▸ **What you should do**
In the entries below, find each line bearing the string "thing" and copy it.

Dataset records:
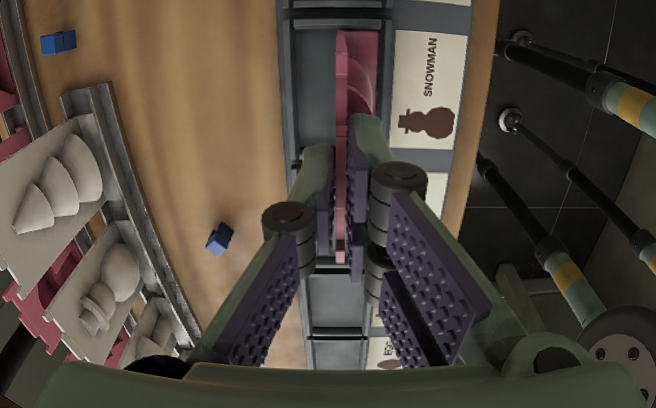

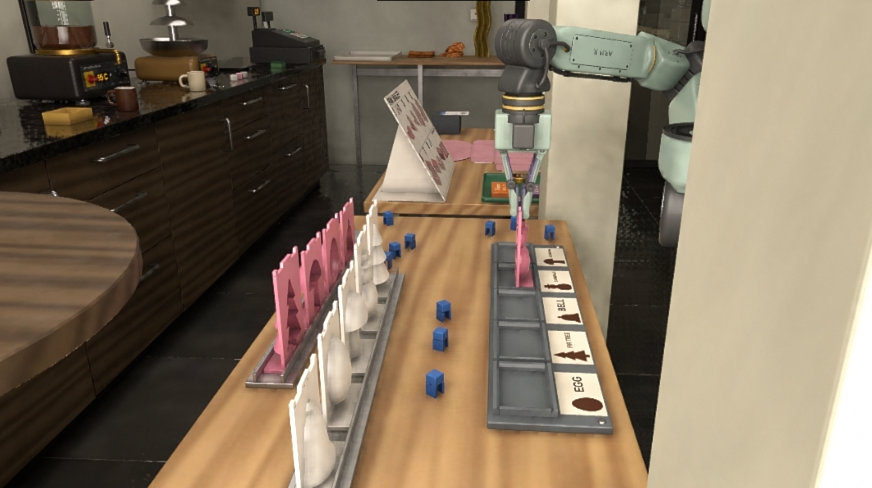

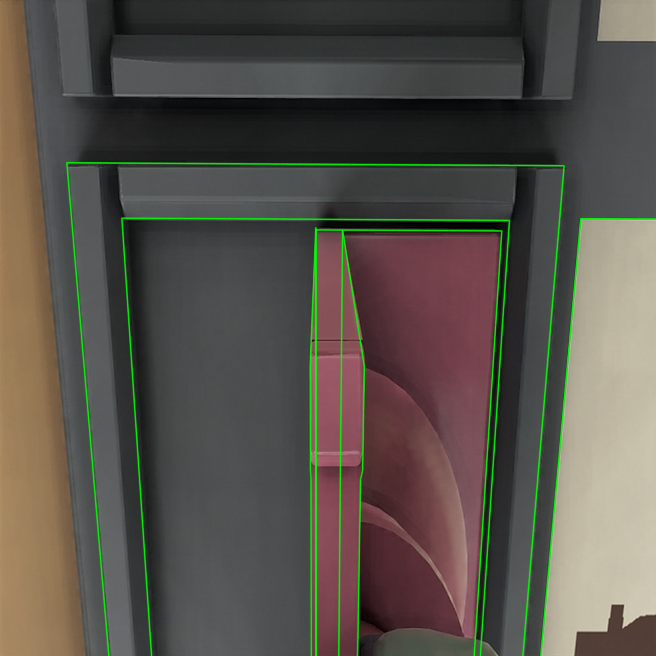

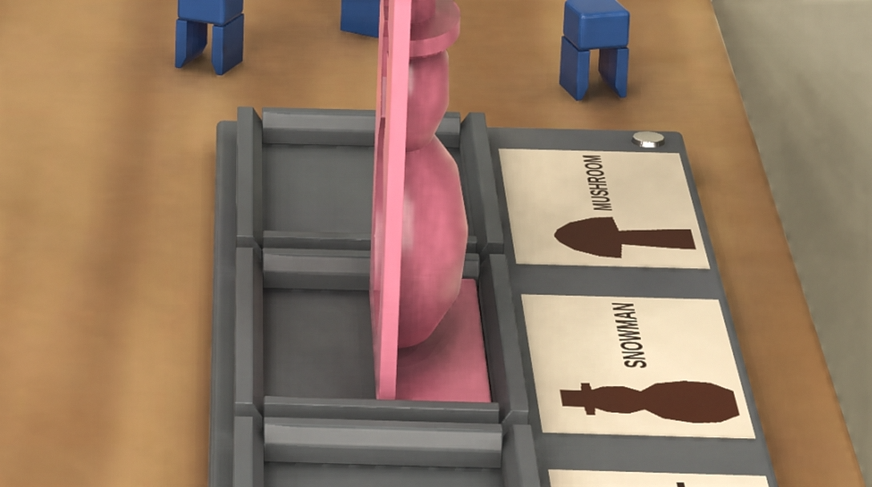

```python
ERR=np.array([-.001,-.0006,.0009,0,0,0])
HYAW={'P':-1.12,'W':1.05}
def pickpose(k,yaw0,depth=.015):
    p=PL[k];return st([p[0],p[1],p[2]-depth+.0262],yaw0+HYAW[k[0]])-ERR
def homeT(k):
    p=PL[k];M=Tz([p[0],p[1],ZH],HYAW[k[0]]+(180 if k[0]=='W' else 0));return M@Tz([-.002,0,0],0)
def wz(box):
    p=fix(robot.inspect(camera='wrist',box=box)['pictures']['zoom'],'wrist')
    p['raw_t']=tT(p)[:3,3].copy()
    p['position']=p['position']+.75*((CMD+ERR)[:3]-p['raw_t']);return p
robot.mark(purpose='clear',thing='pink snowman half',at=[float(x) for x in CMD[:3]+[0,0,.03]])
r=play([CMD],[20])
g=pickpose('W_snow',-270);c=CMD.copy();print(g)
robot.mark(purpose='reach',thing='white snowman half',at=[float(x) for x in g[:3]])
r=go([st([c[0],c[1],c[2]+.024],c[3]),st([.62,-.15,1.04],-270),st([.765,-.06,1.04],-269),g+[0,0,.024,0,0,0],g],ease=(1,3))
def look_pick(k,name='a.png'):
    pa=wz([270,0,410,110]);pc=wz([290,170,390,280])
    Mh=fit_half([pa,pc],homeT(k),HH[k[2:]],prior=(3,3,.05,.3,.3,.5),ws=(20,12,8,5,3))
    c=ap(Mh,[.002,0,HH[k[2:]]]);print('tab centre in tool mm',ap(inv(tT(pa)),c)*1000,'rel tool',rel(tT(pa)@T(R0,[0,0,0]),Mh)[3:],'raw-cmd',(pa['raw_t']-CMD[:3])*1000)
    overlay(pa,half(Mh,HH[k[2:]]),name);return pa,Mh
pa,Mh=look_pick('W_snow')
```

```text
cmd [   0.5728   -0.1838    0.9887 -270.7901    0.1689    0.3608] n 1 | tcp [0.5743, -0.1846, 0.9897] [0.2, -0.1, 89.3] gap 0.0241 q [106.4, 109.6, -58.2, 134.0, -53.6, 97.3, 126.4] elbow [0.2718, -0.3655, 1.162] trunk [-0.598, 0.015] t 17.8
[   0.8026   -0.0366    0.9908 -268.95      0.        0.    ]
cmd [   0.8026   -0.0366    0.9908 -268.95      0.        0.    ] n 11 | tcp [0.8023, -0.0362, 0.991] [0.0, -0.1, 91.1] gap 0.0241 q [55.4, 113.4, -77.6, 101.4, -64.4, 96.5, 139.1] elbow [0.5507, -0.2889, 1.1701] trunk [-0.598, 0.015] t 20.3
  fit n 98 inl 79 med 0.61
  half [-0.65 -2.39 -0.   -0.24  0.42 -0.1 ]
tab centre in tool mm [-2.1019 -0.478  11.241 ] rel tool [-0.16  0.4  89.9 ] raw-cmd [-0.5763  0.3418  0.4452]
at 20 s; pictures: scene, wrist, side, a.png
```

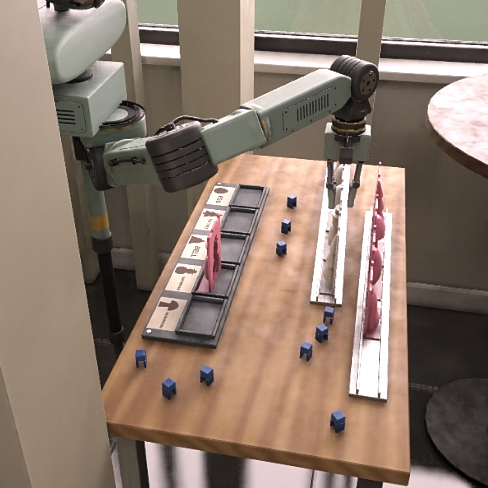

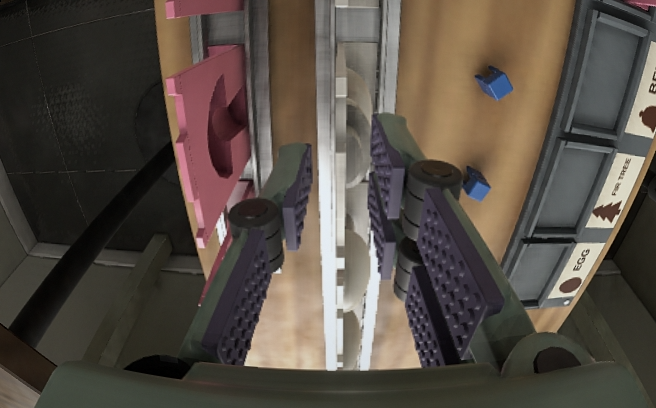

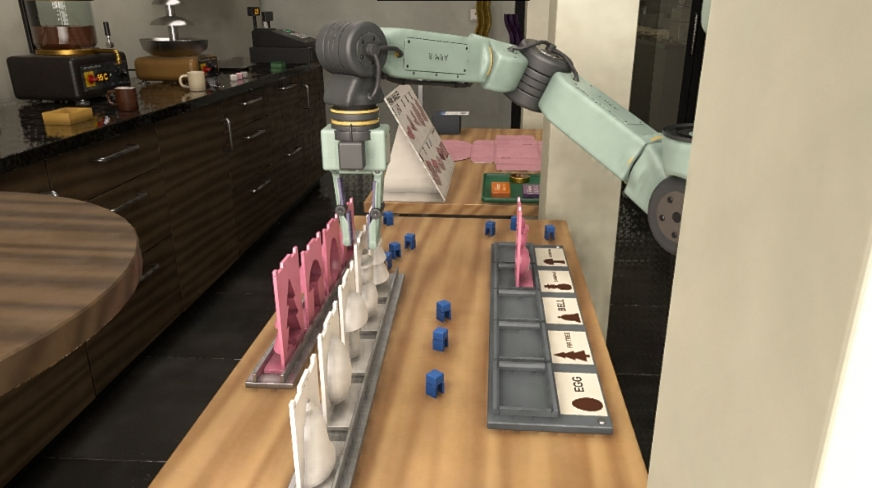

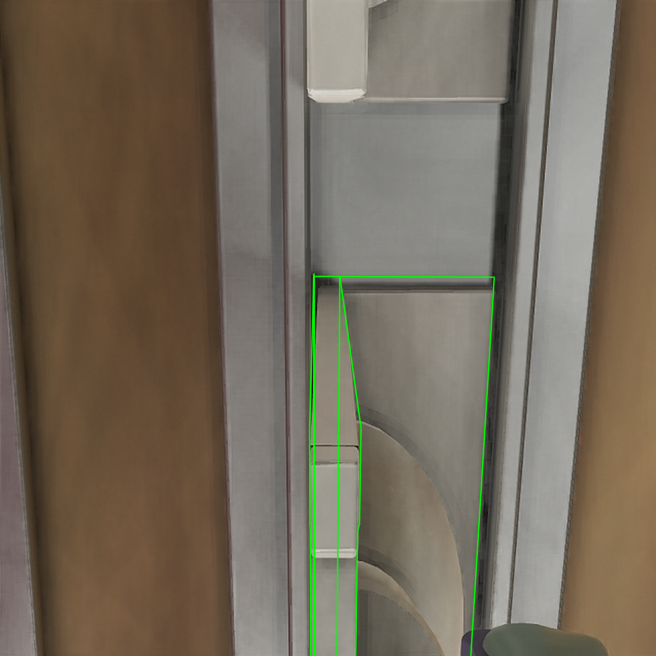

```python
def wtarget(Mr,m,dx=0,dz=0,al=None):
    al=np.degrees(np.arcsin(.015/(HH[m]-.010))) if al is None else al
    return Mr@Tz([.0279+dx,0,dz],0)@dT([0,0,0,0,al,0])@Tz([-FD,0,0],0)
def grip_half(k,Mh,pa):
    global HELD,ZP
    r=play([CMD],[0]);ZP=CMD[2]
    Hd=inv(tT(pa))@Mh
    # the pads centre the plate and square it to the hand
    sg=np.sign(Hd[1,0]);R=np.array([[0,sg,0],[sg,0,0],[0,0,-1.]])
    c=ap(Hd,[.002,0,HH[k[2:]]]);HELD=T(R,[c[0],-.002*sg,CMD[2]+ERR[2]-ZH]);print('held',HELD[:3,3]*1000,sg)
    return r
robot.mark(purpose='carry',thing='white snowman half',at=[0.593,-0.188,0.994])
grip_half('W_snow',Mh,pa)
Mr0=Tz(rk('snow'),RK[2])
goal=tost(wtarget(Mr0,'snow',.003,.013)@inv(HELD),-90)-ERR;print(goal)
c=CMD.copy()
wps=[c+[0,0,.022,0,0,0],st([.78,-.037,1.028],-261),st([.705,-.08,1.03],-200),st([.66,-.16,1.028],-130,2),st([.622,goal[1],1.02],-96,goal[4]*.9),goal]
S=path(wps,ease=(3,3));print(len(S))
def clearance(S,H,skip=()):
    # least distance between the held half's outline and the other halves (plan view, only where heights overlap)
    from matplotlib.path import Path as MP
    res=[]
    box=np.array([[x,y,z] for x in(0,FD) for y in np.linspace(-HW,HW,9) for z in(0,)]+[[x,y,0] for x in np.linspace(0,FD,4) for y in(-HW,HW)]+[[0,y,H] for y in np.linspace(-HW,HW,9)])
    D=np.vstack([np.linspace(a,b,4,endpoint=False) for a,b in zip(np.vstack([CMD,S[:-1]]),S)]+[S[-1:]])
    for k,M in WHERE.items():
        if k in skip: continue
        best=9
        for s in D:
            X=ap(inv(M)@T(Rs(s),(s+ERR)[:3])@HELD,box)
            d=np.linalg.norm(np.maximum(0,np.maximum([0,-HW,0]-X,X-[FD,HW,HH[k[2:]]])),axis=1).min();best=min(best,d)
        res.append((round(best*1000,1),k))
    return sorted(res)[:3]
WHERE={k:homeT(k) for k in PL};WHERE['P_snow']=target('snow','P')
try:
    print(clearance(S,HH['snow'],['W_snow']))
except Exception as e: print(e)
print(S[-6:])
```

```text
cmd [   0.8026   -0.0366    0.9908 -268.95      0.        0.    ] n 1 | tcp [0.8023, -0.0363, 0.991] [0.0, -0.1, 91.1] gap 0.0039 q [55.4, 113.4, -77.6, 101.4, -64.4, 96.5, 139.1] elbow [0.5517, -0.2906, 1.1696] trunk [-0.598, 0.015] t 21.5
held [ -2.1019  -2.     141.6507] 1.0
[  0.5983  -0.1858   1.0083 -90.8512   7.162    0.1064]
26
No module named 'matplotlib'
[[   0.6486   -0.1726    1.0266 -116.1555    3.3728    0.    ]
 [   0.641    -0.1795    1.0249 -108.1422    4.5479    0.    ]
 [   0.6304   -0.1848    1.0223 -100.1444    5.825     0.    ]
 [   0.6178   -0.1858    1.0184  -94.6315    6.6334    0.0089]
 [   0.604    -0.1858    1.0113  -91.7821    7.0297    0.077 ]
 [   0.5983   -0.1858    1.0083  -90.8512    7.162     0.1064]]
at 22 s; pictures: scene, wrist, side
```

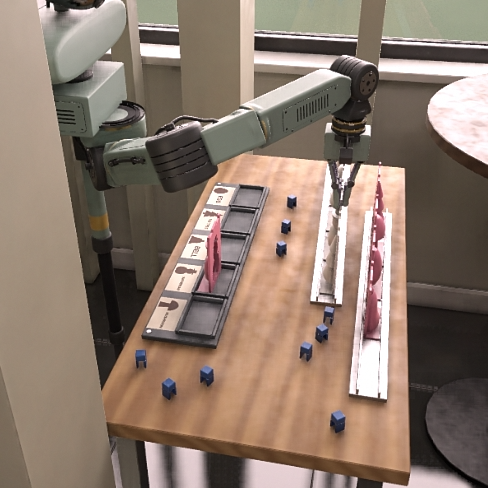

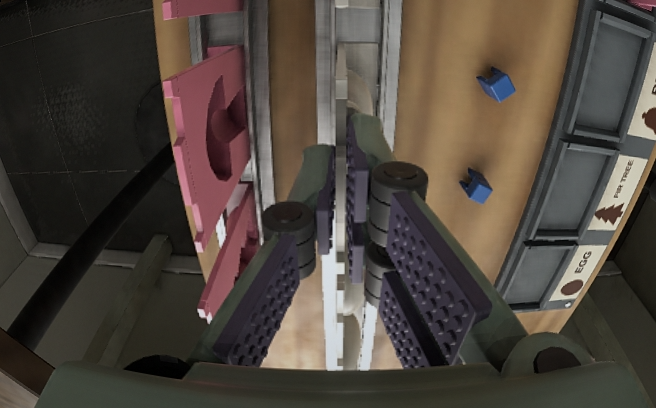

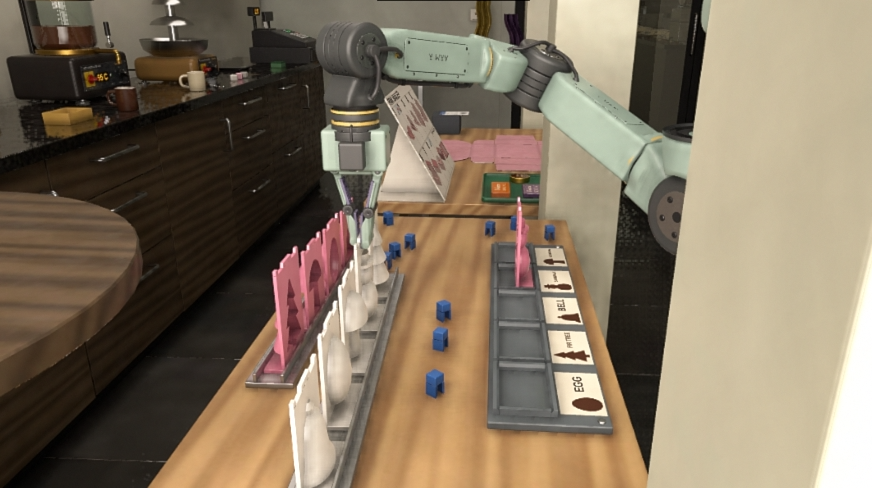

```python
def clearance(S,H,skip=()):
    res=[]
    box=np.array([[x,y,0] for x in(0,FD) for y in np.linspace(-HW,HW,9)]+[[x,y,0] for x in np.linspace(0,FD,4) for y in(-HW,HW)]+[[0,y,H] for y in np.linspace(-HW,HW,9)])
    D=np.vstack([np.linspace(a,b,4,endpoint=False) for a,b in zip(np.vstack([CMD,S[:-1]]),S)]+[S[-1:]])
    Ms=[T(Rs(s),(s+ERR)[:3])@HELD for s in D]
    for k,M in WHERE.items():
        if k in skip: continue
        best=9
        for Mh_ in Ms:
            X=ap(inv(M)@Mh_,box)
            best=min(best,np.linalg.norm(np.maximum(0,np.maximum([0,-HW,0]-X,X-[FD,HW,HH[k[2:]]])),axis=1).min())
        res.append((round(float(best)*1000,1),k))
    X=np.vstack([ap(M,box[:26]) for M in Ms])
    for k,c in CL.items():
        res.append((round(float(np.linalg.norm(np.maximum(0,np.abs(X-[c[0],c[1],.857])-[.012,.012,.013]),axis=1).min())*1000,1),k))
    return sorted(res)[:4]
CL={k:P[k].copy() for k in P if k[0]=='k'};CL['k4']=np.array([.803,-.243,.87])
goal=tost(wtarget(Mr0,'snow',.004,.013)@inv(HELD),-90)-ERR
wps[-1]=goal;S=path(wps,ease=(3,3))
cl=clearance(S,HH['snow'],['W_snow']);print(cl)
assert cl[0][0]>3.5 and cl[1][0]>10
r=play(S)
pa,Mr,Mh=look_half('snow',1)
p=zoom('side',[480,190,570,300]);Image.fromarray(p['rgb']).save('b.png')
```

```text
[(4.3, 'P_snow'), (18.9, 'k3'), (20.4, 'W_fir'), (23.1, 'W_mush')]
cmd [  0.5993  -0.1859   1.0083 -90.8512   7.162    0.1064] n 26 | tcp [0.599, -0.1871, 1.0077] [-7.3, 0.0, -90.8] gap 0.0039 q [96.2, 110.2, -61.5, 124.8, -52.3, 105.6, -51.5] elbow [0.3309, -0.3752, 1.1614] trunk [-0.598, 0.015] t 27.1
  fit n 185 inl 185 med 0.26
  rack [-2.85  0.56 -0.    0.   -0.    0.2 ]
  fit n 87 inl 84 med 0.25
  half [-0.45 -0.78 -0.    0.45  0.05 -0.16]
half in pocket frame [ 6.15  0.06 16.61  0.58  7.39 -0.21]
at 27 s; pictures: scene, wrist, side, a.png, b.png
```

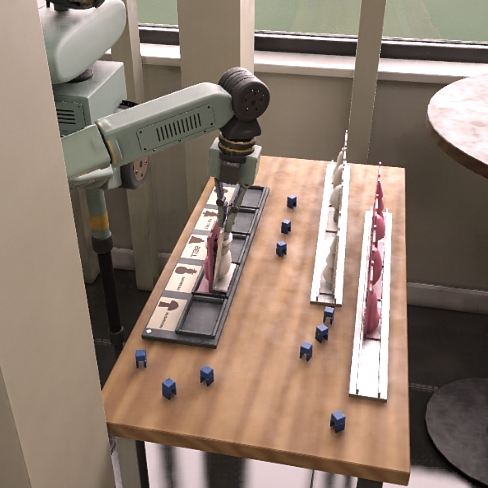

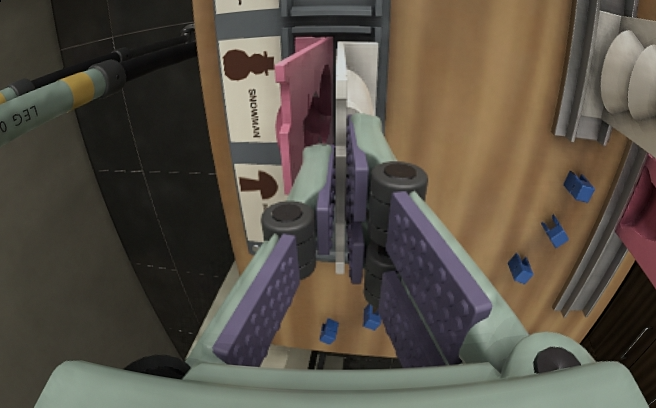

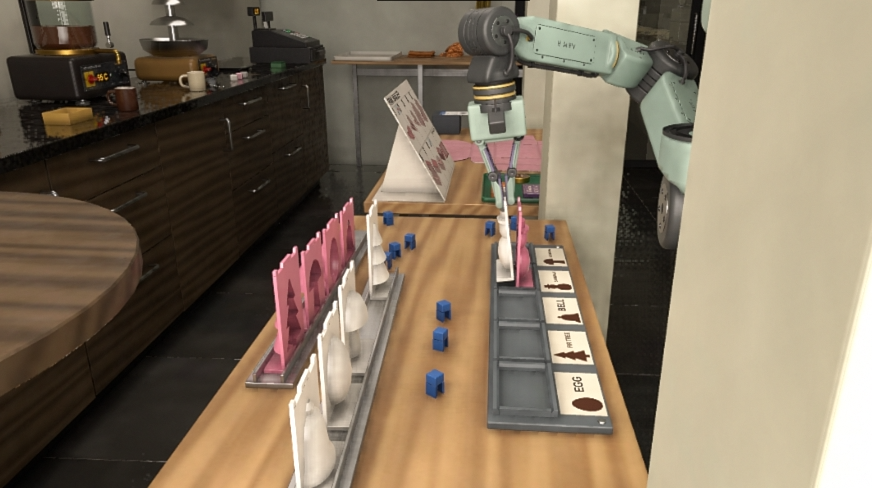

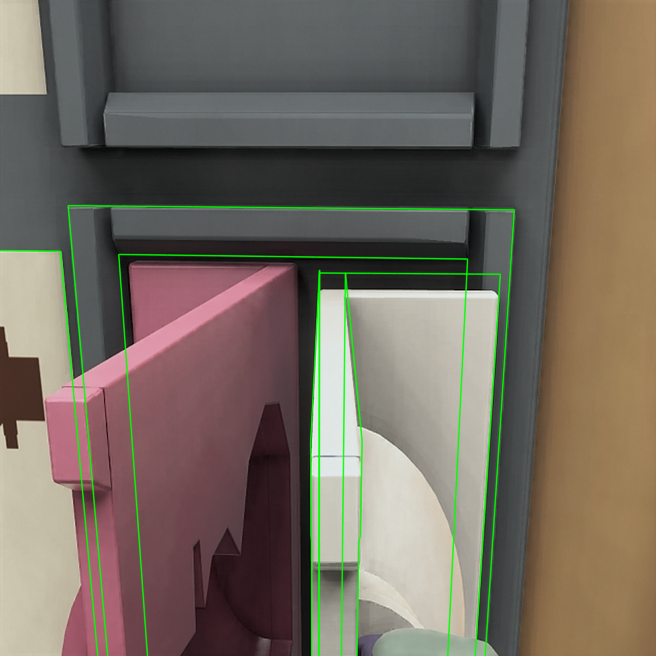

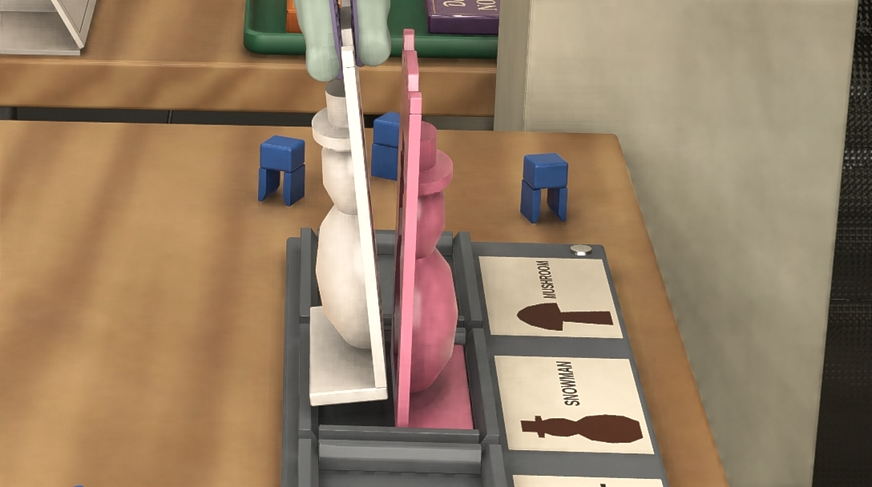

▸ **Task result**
robot.mark(purpose='clear',thing='pink snowman half',at=[float(x) for x in CMD[:3]+[0,0,.03]])
robot.mark(purpose='reach',thing='white snowman half',at=[float(x) for x in g[:3]])
robot.mark(purpose='carry',thing='white snowman half',at=[0.593,-0.188,0.994])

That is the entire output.